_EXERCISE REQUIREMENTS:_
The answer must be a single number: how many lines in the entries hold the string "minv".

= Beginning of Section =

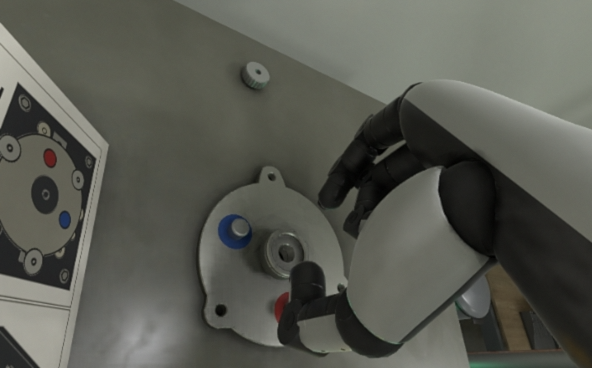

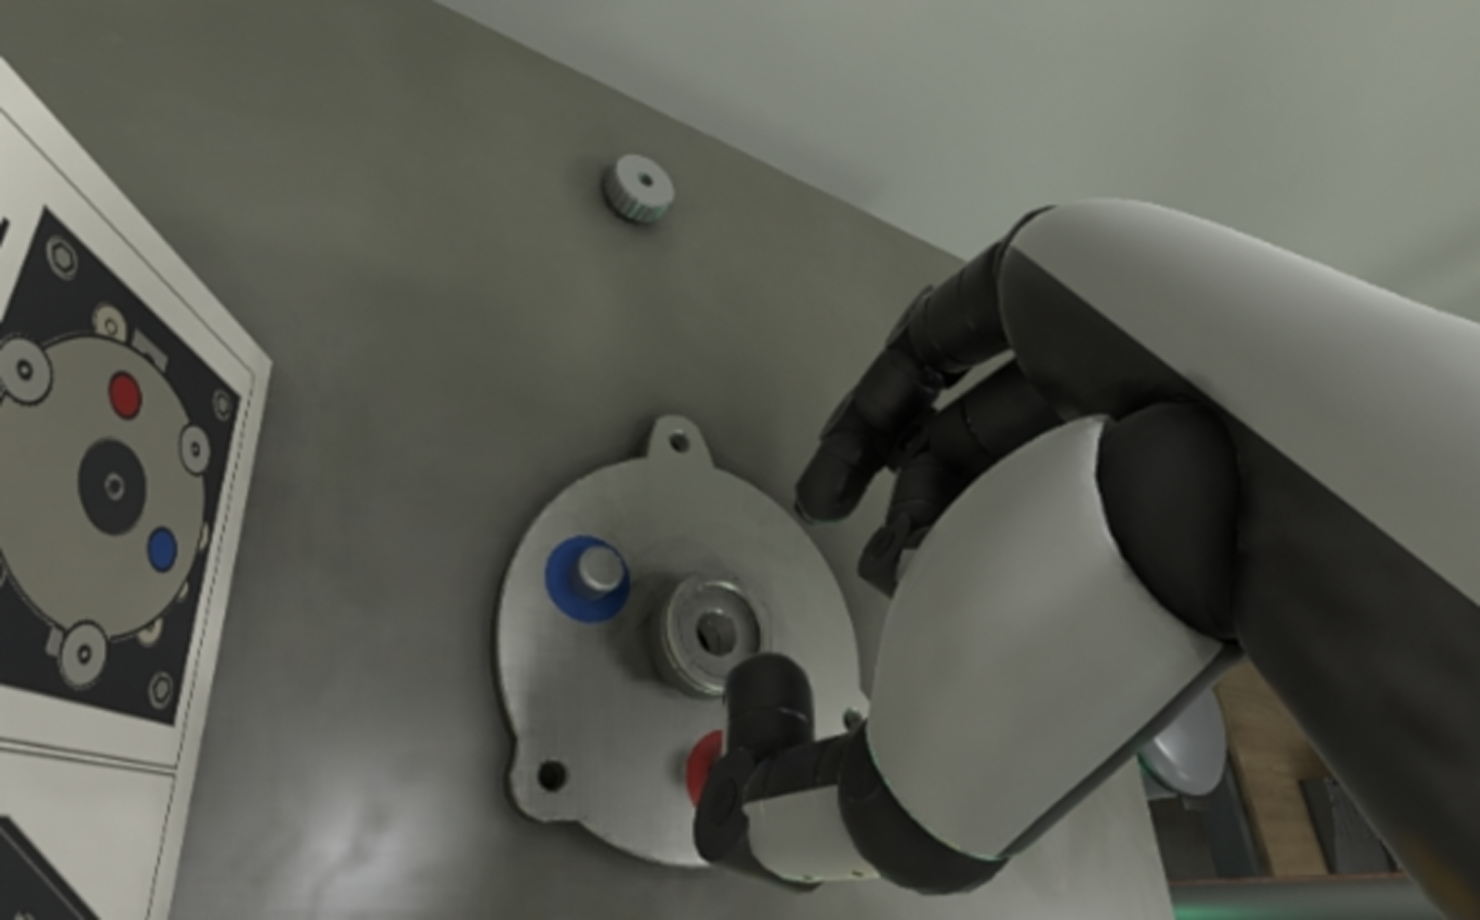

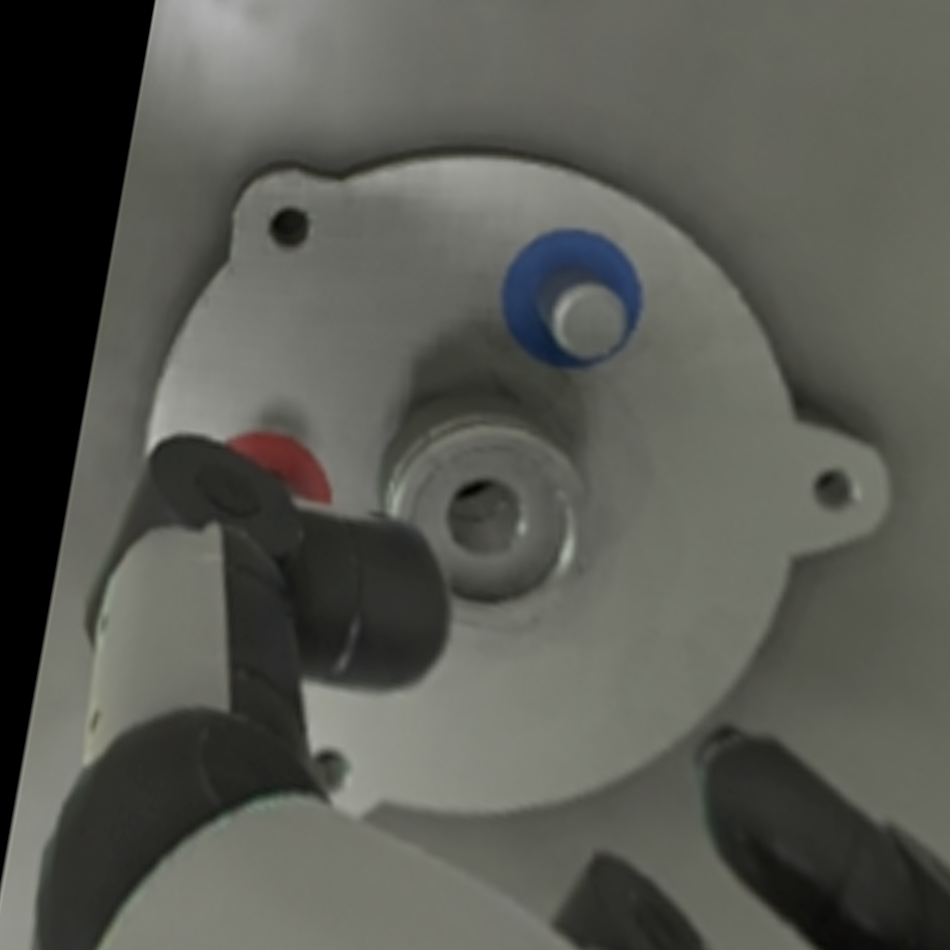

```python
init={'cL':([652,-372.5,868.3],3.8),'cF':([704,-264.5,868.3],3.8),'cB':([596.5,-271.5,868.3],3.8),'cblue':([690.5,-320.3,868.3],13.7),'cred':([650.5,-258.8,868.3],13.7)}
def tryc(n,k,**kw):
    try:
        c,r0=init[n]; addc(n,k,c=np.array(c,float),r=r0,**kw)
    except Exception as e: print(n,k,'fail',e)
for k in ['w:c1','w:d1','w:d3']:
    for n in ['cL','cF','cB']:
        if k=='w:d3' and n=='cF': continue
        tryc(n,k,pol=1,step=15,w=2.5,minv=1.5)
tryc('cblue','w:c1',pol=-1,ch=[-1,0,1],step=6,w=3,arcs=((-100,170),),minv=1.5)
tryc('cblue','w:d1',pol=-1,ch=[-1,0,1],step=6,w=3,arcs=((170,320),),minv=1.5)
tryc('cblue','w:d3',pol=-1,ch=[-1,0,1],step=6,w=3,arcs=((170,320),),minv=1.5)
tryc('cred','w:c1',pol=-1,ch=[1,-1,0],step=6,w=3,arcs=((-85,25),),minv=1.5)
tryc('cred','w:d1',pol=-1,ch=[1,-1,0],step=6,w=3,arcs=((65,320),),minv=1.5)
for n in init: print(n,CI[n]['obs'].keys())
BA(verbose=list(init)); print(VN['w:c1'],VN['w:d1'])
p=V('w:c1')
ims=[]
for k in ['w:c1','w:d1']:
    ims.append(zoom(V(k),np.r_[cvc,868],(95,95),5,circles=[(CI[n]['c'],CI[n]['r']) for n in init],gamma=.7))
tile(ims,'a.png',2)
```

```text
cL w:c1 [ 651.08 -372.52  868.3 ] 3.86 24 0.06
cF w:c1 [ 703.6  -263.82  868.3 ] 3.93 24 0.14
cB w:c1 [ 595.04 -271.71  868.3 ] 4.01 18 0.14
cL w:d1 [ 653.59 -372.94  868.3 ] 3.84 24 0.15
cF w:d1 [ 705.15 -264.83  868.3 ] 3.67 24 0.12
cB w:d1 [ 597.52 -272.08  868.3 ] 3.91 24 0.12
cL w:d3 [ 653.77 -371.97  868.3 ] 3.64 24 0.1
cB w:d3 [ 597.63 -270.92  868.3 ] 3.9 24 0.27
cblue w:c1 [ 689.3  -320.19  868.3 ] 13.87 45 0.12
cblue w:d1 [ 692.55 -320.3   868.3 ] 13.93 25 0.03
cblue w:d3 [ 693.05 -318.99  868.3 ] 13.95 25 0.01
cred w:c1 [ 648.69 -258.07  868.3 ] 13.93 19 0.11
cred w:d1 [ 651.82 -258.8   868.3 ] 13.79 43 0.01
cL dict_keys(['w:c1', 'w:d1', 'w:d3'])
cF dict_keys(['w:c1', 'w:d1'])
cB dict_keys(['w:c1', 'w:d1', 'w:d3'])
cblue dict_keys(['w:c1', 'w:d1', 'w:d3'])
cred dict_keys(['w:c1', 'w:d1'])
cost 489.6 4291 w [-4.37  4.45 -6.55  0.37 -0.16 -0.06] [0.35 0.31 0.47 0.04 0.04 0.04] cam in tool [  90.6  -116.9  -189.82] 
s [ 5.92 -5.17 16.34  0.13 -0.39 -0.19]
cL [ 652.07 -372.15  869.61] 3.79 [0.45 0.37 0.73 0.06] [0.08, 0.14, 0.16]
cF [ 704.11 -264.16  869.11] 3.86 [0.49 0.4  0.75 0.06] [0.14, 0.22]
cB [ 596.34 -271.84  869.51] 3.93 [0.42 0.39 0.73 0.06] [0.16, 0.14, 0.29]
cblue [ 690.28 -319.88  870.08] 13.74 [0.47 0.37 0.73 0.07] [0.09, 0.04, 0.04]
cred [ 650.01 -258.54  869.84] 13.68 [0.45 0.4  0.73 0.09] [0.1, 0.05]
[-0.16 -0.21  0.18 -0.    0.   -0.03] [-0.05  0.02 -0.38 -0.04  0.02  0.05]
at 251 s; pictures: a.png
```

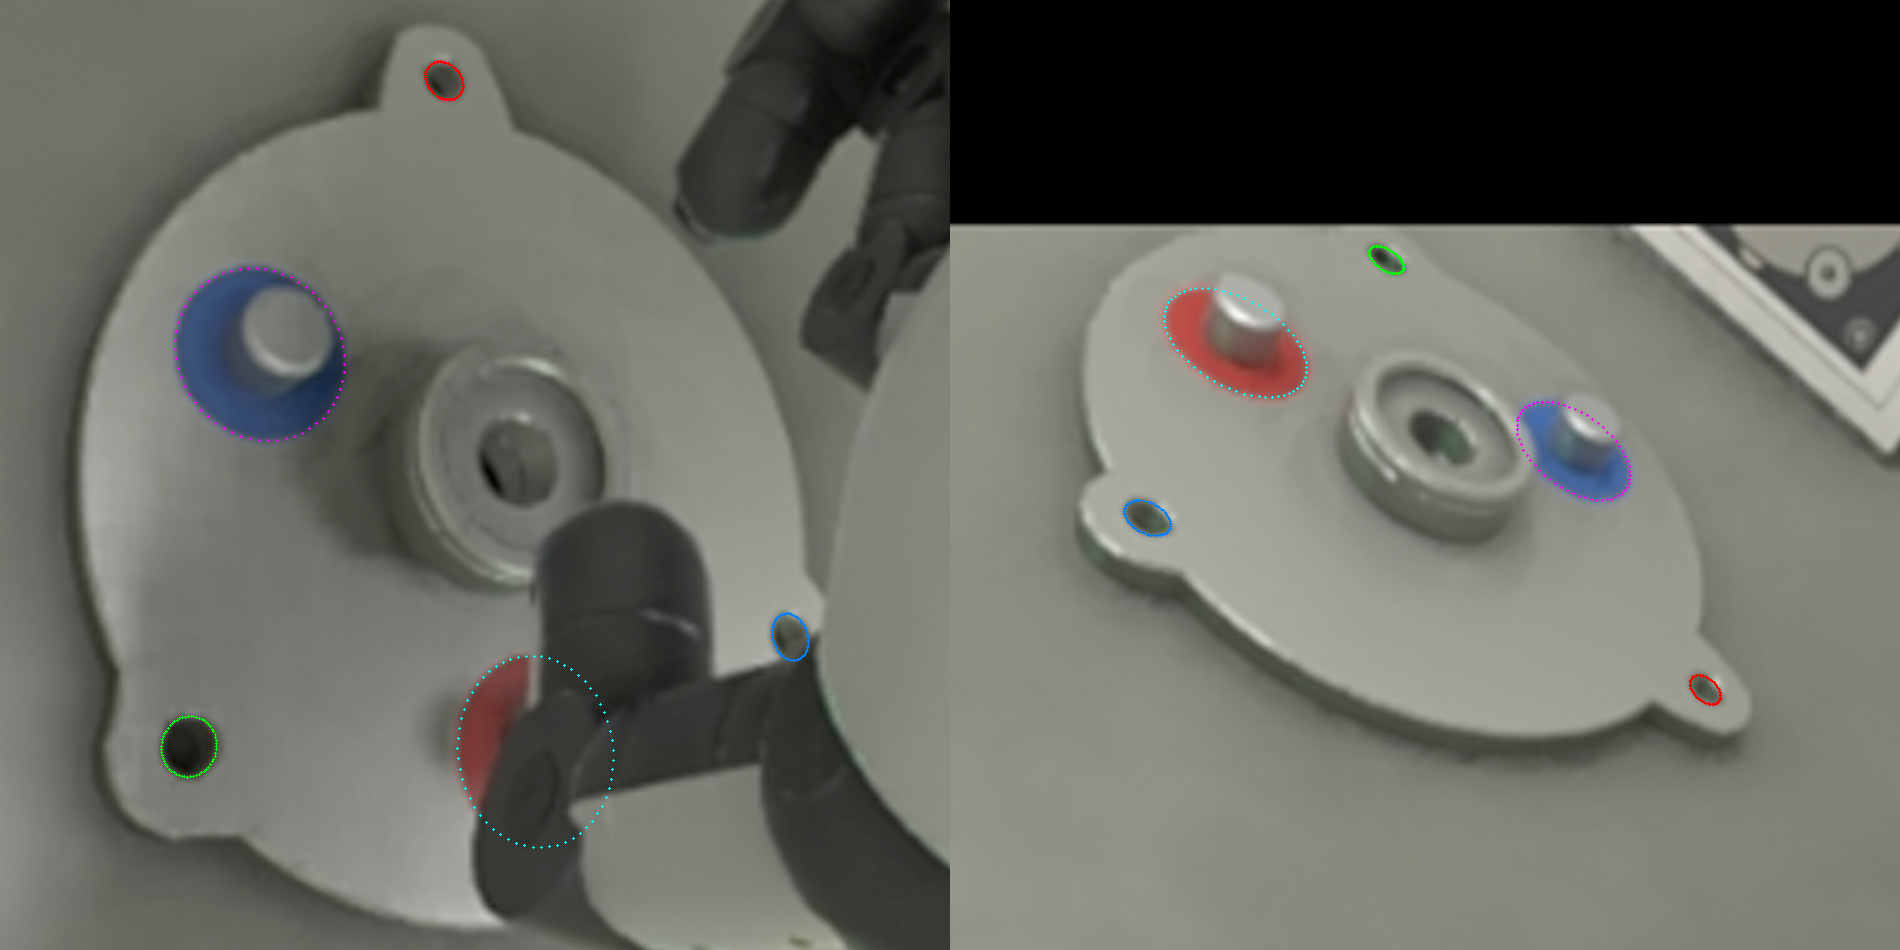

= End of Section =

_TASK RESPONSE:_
6